Consequently, social malaise has spread deeply into the hearts and minds of the majority of the Arab youth. One anecdotal recent statistic showed that 69 percent of the Moroccan youth are anxious to leave their country and seek better opportunities abroad. A sizable number of migrants end up losing their lives in the so-called ‘death boats’, while trying to cross the Mediterranean. Moreover, “the process of protracted social conflict deforms and retards the effective operation of political institutions”, as Azar explains, “It reinforces and strengthens pessimism throughout the society, demoralises leaders and immobilizes the search for peaceful solutions. We have observed that societies undergoing protracted social conflict find it difficult to initiate the search for answers to their problems and grievances. (9)
The mix of failing socio-economic policies, religiosity, and realpolitik, has led to significant shifts in the societal cohesion within the multi-communal Arab societies. Since the mid-1990s, there has been deepening disarticulation between state and society. As Azar’s asserts, “With the state usually dominated by a single communal group or a coalition of a few communal groups that are unresponsive to the needs of other groups in the society. (10) This brings us to the third theme of this presentation: regressed Arab sub-identities
[United Nations] |
Regressed Sub-identities
In 2006, an Asian scholar published an essay entitled “Who Am I? The Identity Crisis in the Middle East”. He wrote, “Each state would have to evolve an identity that is neither parochial nor confessional, but rather a territorial identity that recognizes and encompasses their individual distinctness and variations. Each state would have to recognize the need for and eventually evolve an inclusive identity. (11) He was referring to a post-colonial age of an Arab identity formation. Since the eighties, there was a heated debate about an Arab crisis identity, while societies in the region were taken by surprise by the arrival of globalization. French Arabist and sociologist Jacques Berque (1910-1995) noticed then the Arabs were still trying to restore their ‘personality’.

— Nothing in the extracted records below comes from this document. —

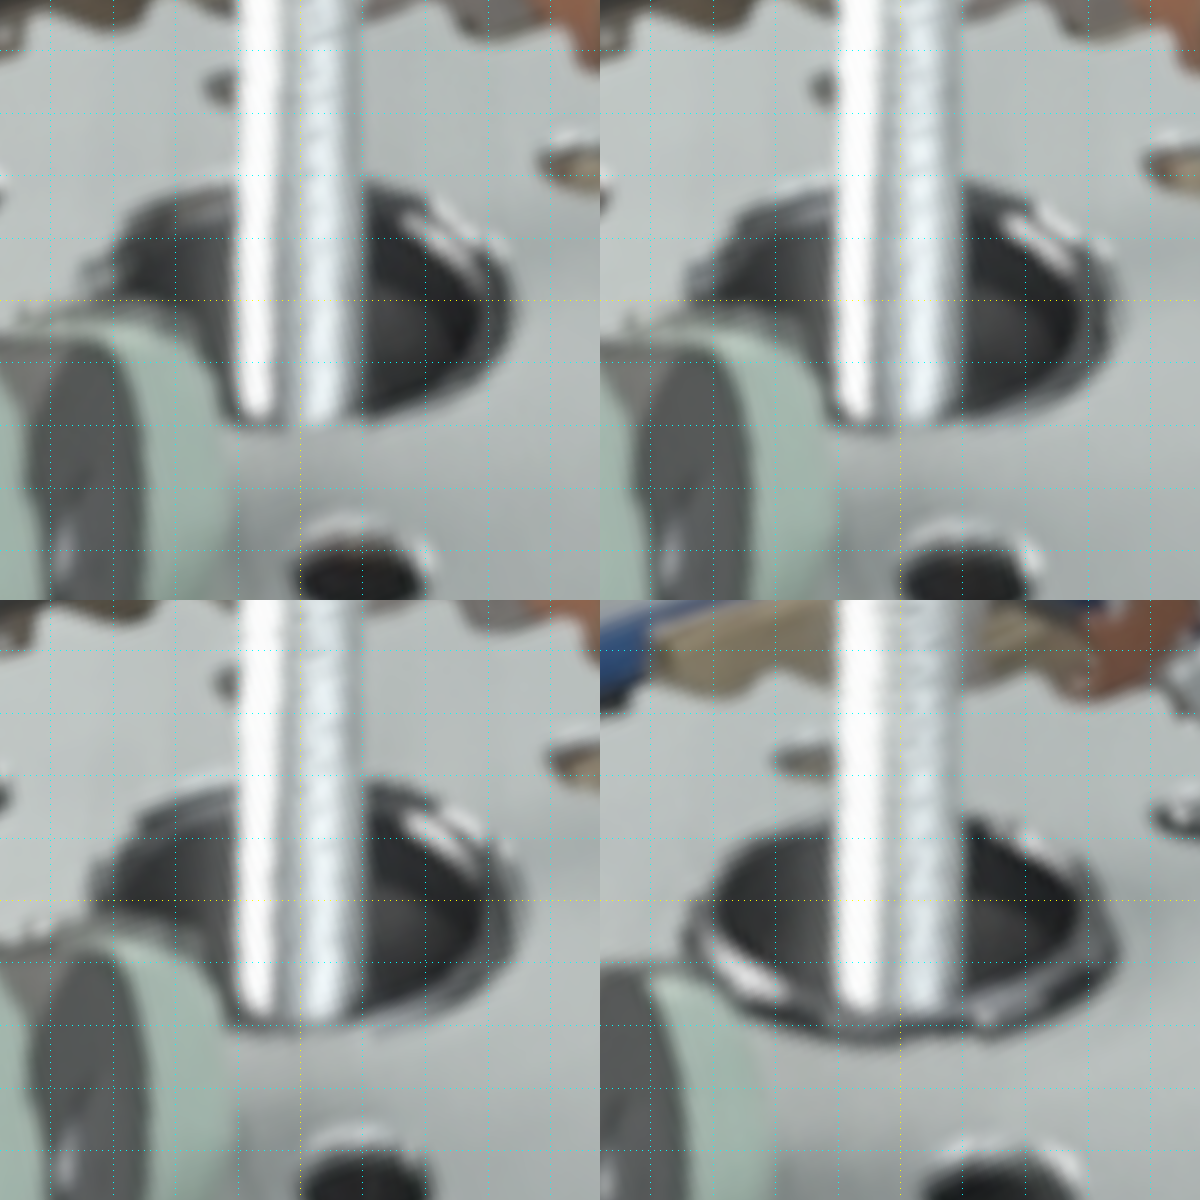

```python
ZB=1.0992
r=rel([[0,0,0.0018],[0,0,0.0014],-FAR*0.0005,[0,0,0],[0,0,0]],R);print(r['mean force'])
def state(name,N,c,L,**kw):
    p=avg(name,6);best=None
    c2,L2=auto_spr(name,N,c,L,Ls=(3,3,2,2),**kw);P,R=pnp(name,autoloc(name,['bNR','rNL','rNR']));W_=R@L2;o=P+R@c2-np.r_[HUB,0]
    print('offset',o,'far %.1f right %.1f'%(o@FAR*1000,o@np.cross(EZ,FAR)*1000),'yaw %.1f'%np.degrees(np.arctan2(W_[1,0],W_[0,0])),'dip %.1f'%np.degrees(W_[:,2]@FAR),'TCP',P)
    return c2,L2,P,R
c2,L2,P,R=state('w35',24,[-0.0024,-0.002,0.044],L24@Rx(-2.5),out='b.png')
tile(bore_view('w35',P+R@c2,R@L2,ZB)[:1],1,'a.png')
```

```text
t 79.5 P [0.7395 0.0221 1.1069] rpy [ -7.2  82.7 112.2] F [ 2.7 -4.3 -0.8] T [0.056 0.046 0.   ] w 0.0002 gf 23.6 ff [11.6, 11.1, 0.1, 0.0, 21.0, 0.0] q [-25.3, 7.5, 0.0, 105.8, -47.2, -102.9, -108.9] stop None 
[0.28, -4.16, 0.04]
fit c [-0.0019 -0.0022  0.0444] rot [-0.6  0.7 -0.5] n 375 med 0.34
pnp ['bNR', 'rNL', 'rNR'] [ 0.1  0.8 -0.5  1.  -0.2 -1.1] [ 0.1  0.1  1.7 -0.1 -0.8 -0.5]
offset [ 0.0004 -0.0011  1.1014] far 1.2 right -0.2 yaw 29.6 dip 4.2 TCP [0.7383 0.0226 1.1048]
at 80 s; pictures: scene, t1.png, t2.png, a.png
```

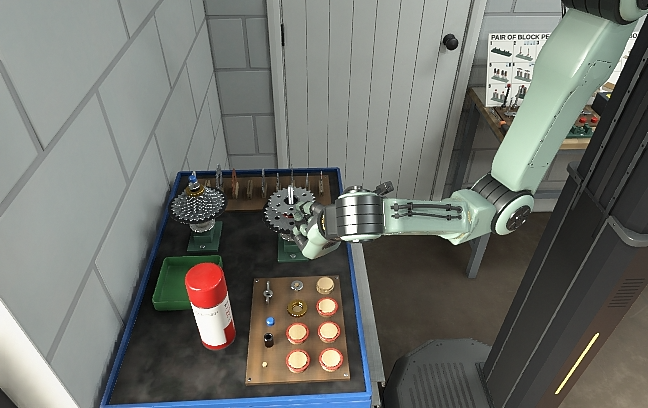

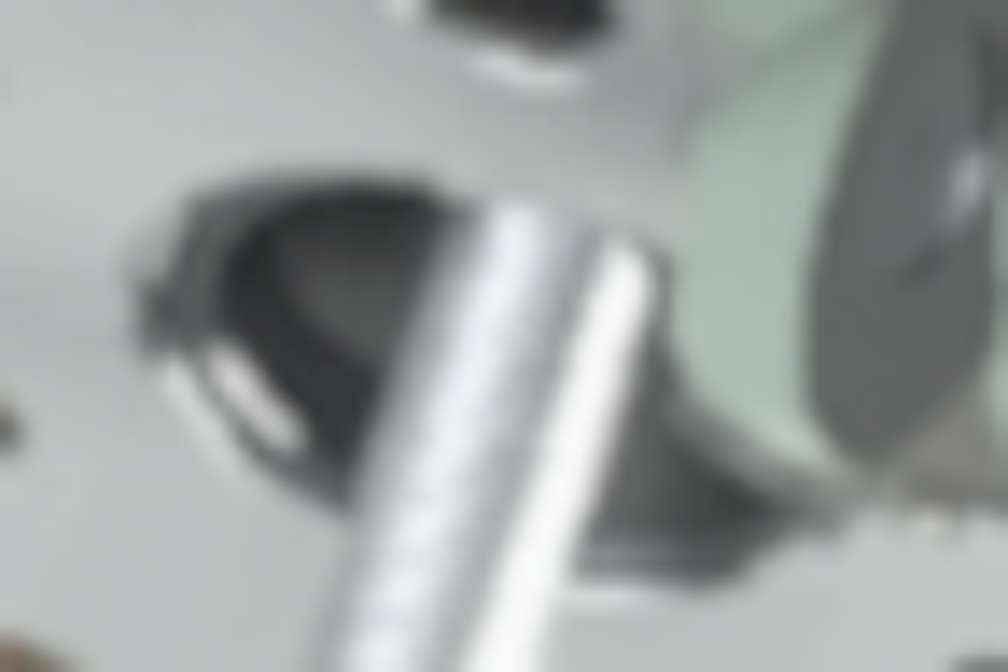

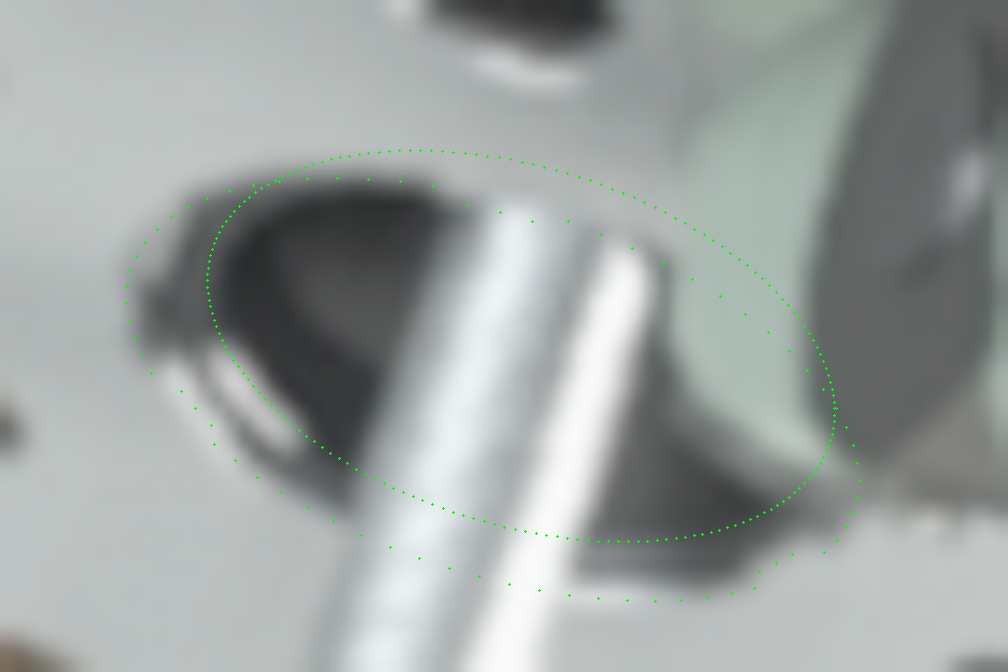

Fast forward to the present, German analyst Stefan Buchen raises some provocative questions: “Does an Arab identity survive? What about Arab culture? In view of the political and social downward spiral, all of this is now at stake. Civil wars can be ended, political expectations of freedom and justice can theoretically be fulfilled a little later. But is the devastation in reality not already so profound, so as to prevent the new formation of a contented Arab society? (12)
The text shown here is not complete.